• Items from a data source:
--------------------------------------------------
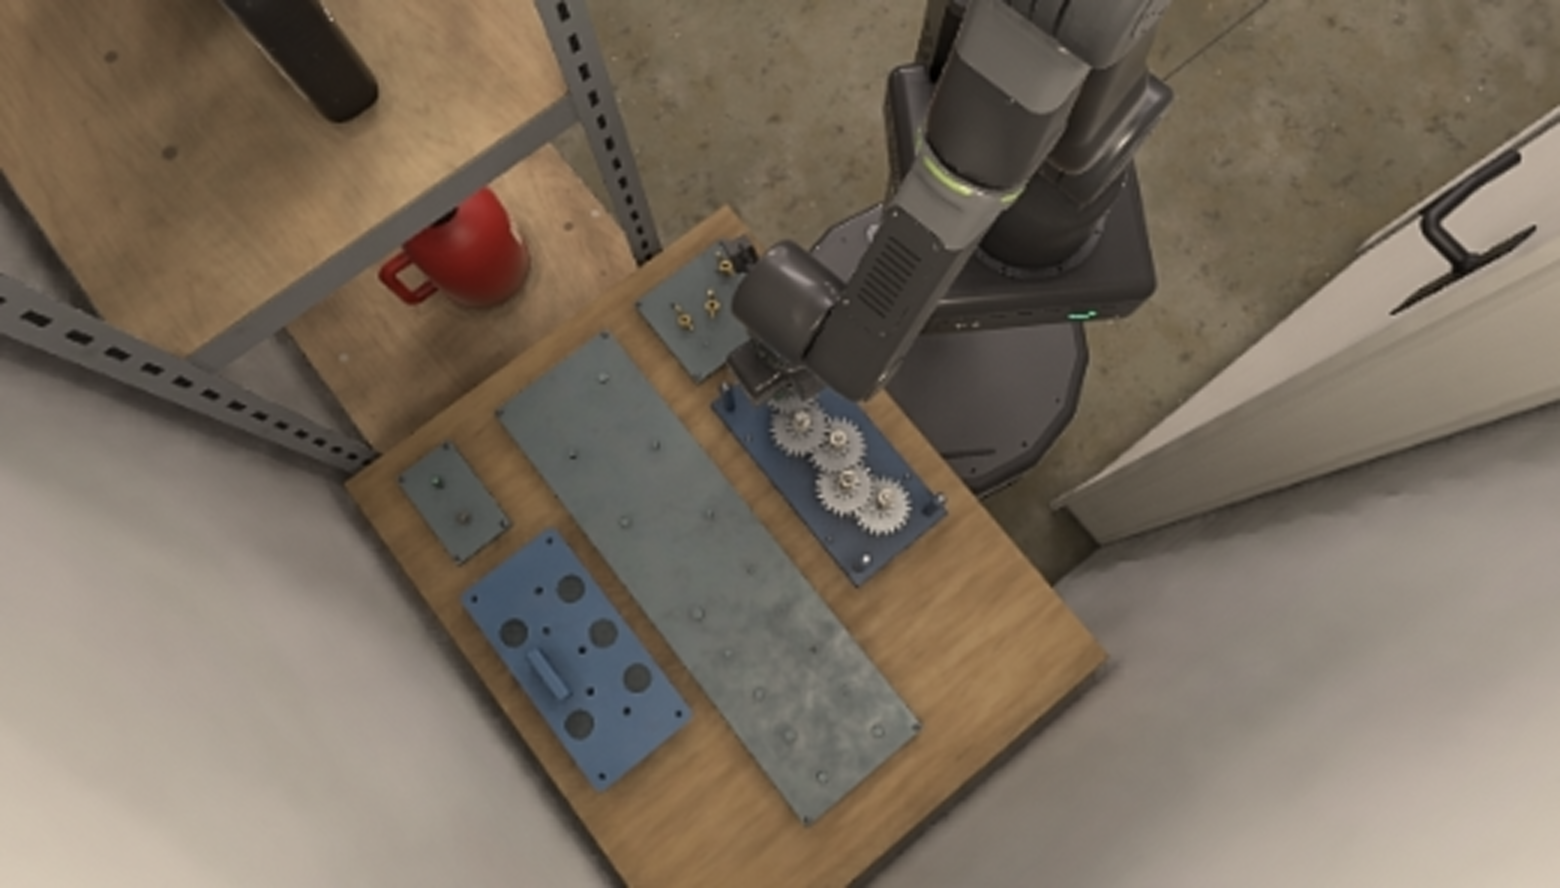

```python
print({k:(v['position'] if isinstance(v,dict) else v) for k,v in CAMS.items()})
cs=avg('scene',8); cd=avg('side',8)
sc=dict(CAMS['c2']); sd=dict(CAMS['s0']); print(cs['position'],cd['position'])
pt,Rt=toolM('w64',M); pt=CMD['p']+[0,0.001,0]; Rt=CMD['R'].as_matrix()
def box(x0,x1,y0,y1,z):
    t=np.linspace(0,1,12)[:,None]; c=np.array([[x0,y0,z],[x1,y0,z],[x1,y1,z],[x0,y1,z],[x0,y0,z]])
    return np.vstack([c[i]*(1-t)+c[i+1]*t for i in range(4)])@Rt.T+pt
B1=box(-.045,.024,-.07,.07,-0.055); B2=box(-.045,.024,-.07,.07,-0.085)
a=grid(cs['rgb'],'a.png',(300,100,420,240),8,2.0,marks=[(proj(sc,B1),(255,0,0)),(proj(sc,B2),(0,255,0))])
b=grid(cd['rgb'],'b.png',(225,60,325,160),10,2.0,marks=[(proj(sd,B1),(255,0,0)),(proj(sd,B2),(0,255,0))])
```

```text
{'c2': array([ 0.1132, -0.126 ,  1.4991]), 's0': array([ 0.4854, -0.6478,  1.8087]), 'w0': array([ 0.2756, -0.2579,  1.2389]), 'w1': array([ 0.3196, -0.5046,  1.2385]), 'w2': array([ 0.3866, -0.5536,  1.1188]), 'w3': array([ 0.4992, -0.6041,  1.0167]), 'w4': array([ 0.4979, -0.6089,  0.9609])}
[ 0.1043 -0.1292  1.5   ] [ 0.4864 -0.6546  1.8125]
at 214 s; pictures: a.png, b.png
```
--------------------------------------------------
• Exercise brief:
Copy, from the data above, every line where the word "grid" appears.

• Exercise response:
a=grid(cs['rgb'],'a.png',(300,100,420,240),8,2.0,marks=[(proj(sc,B1),(255,0,0)),(proj(sc,B2),(0,255,0))])
b=grid(cd['rgb'],'b.png',(225,60,325,160),10,2.0,marks=[(proj(sd,B1),(255,0,0)),(proj(sd,B2),(0,255,0))])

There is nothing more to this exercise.